Я натираю маслом лицо, втираю в руки. Крема для рук или для лица больше не бывает – по крайней мере, для нас. Кремы объявлены тщетой. Мы – контейнеры, важны только наши внутренности. Наружность может задубеть и сморщиться, как ореховая скорлупка, – им наплевать. Это указ Жен – отсутствие крема для рук. Они не хотят, чтобы мы были привлекательны. Им и без того тяжко.
Масло – трюк, которому я научилась в Центре Рахили и Лии. Красный Центр, называли его мы, потому что красного там было полно. Моя предшественница в этой комнате, моя подруга с веснушками и веселым хохотком, наверное, тоже так делала, умасливалась. Мы все так делаем.

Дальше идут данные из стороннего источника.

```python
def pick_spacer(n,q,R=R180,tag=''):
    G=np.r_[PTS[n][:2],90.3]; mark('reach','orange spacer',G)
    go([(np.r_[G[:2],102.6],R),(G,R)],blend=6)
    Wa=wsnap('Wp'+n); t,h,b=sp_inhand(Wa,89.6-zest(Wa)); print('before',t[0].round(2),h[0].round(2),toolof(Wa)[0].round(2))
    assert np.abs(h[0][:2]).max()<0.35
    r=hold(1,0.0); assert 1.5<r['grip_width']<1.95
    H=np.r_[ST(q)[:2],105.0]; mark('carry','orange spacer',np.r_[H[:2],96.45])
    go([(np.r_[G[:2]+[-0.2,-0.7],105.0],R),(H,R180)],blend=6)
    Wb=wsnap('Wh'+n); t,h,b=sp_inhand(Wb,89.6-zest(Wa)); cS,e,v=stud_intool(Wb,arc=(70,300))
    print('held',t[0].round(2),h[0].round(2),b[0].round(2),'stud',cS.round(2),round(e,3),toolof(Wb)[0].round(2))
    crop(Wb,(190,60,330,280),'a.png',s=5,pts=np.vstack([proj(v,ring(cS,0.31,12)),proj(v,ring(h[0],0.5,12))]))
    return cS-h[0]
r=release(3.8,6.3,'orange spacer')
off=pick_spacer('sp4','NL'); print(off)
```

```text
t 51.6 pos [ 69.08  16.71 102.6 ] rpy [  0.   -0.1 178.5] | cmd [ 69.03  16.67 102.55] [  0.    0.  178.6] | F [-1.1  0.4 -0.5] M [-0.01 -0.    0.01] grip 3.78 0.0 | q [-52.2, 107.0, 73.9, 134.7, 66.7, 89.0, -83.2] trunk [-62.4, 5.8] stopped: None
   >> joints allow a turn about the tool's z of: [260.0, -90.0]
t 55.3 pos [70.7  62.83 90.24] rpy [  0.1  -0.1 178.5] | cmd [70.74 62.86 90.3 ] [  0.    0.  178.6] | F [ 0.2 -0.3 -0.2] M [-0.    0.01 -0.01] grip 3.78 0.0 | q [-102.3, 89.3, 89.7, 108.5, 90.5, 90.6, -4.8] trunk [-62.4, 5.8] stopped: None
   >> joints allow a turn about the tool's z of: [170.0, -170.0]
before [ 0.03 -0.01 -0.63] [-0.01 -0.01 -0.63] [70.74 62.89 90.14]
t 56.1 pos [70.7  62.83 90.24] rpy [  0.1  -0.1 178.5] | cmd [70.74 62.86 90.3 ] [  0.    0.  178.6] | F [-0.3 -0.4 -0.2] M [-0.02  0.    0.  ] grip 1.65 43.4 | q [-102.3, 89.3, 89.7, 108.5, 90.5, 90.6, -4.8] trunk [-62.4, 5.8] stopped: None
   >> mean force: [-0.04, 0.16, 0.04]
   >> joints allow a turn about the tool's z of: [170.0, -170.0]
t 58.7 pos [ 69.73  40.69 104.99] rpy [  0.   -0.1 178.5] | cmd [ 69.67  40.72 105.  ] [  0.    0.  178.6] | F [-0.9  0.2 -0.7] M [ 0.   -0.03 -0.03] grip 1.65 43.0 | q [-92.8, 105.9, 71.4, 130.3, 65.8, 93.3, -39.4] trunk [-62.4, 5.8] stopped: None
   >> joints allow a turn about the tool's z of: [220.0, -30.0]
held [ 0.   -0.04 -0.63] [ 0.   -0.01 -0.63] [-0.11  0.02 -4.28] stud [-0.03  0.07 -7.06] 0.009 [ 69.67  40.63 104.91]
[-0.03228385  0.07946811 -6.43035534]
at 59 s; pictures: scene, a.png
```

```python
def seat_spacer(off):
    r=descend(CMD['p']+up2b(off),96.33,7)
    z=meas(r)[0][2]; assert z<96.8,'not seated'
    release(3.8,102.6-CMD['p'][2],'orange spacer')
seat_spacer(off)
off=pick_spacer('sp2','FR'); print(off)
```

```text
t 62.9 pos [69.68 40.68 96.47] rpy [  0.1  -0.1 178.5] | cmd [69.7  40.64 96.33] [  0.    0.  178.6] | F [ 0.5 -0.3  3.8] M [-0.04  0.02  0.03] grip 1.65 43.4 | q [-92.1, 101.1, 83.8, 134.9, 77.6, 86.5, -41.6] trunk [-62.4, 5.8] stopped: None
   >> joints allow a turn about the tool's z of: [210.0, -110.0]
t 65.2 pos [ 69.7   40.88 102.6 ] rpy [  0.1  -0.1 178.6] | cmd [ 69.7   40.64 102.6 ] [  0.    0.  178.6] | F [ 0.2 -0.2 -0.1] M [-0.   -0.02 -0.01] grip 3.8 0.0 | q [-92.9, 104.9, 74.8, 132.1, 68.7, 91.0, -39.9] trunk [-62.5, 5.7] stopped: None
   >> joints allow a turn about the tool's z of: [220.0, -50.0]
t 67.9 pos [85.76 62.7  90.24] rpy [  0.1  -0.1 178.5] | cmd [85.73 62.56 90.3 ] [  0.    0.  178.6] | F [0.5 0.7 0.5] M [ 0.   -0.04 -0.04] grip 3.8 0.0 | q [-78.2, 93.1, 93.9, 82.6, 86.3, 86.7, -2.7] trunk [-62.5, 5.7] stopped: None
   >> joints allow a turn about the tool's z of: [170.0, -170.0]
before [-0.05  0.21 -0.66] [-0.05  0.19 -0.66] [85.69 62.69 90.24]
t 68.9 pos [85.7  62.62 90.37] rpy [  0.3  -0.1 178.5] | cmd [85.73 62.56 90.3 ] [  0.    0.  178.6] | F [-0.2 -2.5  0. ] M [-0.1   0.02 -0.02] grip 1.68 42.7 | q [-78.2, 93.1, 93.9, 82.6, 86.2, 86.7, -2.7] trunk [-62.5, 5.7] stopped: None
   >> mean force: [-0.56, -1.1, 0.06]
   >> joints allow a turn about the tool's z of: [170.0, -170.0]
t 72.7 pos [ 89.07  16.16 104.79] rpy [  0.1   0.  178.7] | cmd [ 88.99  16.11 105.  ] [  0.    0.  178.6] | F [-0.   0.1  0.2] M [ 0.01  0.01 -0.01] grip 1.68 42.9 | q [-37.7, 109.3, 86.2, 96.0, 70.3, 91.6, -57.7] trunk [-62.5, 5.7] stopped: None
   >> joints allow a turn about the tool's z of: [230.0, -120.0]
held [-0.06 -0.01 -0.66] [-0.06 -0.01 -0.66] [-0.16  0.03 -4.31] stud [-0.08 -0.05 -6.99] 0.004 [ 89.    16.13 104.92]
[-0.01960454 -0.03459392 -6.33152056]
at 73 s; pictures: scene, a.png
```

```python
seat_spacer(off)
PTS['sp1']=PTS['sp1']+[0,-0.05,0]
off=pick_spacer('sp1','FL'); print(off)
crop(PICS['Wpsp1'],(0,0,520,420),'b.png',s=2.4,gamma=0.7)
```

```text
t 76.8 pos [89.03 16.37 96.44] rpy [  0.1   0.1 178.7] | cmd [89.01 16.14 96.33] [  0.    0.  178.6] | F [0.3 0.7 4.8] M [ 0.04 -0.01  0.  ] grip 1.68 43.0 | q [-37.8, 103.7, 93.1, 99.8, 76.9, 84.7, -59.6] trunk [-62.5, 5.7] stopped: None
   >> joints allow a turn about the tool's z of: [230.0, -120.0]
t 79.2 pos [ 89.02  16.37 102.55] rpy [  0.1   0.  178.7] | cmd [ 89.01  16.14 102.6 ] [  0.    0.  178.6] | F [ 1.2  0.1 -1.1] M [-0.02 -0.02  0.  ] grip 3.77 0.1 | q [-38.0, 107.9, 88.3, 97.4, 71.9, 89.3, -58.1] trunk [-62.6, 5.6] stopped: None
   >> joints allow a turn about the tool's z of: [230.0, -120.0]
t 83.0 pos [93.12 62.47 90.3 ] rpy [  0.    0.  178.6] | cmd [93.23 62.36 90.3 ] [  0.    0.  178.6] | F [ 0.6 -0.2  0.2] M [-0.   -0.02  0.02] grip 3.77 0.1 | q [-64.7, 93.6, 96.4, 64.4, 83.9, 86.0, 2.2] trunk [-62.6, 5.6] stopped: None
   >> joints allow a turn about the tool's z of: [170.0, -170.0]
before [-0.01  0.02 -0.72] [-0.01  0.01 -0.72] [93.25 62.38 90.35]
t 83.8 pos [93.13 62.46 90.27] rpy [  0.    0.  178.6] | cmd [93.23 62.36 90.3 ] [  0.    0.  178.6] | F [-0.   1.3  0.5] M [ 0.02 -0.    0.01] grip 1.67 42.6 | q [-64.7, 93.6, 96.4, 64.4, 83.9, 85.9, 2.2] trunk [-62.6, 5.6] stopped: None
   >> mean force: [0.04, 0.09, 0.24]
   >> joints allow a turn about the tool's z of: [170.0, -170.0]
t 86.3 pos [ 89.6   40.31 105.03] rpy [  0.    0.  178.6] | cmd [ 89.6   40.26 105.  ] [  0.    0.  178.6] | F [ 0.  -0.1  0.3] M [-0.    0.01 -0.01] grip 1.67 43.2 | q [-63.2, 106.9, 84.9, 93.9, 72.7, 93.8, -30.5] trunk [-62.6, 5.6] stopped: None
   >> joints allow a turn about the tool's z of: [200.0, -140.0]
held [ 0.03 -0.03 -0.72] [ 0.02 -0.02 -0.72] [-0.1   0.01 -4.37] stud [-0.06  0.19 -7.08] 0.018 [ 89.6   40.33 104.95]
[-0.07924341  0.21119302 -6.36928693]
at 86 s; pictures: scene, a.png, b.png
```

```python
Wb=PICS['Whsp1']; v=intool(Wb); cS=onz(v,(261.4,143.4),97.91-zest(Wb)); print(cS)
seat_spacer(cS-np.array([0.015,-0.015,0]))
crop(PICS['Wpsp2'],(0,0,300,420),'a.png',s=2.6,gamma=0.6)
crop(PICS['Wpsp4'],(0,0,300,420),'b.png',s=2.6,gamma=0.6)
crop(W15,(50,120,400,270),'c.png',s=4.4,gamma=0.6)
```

Пока мы так делаем, пока масло смягчает нашу кожу, мы в состоянии верить, что однажды выйдем на волю, что нас вновь коснутся в любви или желании. У нас будут свои церемонии, личные.
Масло жирное, оно протухнет, я буду вонять засохшим сыром, но это хотя бы, как выражались прежде, органика.
Вот до каких ухищрений мы докатились.
Намаслившись, я ложусь на кровать, плоская, точно гренок. Спать не могу. В полутьме гляжу в слепое штукатурное око посреди потолка, и оно смотрит на меня, хоть и не видит. Ни ветерка, белые занавески безвольно обвисли, точно марлевые бинты, они тускло сияют в нимбе прожектора, что освещает этот дом в ночи, – или снаружи луна?
Я откидываю простыню, осторожно встаю на бесшумные босые ноги, в ночнушке подхожу к окну, точно ребенок, – хочу посмотреть. И жалась луна к груди первого снега45. Небо чисто, но из-за прожекторов не разглядишь; и все-таки да, в смутном небе плывет луна, новорожденный месяц для желаний, осколок древней скалы, богиня, смешок. Луна – камень, и небеса полны смертельных железяк, но, Господи, как все же красиво.